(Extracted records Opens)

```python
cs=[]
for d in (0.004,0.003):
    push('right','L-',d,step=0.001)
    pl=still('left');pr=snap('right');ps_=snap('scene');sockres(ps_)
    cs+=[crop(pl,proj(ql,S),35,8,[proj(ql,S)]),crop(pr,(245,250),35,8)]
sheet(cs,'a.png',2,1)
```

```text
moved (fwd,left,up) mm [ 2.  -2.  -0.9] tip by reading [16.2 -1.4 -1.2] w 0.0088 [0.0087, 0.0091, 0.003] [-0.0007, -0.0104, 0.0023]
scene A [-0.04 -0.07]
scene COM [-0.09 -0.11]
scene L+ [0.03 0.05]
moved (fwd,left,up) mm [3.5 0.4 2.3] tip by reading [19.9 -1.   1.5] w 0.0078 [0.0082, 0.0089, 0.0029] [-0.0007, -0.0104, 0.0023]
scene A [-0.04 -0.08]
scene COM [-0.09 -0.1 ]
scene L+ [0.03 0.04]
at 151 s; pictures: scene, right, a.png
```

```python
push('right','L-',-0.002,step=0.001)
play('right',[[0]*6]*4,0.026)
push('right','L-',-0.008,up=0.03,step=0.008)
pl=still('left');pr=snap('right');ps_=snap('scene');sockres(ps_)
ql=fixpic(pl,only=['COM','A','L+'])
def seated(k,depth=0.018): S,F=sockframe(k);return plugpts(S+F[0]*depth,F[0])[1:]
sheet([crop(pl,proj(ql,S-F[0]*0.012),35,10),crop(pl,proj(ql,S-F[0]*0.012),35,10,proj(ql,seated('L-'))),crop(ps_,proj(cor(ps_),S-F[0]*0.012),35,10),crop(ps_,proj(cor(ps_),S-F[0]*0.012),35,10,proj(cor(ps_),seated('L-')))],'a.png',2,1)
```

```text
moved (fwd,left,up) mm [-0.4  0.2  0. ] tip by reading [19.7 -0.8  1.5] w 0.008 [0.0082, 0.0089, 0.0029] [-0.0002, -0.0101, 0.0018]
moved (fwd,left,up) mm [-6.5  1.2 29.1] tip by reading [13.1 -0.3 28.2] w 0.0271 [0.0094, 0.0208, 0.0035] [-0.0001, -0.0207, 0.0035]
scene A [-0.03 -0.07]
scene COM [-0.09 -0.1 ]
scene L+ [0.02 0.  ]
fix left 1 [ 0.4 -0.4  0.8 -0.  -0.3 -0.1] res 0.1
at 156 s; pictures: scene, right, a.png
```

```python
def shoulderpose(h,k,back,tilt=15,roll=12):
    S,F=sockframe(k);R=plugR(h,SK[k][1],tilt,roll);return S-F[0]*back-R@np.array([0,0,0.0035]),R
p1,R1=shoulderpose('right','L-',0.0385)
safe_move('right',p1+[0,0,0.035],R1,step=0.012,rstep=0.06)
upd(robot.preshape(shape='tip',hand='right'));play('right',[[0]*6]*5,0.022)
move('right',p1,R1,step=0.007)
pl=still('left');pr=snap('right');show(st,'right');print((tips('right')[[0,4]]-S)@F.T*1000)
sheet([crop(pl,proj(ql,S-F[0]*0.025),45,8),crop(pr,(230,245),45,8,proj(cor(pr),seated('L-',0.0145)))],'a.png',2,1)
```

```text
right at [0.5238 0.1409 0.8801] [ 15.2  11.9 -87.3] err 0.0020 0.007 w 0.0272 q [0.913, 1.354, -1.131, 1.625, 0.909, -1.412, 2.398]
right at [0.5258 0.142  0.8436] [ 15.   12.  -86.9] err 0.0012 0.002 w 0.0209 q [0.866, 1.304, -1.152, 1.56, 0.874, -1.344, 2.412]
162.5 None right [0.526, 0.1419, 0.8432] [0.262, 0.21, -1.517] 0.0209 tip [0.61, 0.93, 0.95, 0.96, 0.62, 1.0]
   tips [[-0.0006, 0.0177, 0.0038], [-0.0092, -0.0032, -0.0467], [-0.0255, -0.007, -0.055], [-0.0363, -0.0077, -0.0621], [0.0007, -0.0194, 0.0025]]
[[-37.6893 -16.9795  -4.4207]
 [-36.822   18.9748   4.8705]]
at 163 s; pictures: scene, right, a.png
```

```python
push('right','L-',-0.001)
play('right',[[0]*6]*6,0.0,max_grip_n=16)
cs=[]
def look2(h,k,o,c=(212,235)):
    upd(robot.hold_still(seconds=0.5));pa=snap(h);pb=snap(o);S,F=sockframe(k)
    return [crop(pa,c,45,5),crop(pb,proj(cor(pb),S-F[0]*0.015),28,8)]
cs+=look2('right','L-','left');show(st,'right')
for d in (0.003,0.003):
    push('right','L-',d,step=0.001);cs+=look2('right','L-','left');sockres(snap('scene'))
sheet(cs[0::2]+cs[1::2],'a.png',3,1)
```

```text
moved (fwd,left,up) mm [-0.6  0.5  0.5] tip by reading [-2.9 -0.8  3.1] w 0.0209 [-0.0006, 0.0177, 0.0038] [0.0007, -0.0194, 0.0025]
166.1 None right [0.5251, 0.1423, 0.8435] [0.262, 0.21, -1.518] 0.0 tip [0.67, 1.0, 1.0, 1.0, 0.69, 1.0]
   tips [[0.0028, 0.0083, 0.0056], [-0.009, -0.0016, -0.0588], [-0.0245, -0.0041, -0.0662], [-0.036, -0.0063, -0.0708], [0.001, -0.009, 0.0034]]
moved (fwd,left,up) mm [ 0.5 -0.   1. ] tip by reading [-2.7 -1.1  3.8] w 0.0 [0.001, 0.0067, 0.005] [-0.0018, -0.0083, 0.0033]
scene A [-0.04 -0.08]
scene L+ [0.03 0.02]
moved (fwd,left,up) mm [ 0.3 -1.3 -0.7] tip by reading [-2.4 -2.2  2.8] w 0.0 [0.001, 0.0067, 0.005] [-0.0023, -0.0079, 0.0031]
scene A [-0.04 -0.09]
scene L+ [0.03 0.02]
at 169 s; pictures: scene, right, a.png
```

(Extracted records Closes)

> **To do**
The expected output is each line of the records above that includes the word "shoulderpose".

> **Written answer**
def shoulderpose(h,k,back,tilt=15,roll=12):
p1,R1=shoulderpose('right','L-',0.0385)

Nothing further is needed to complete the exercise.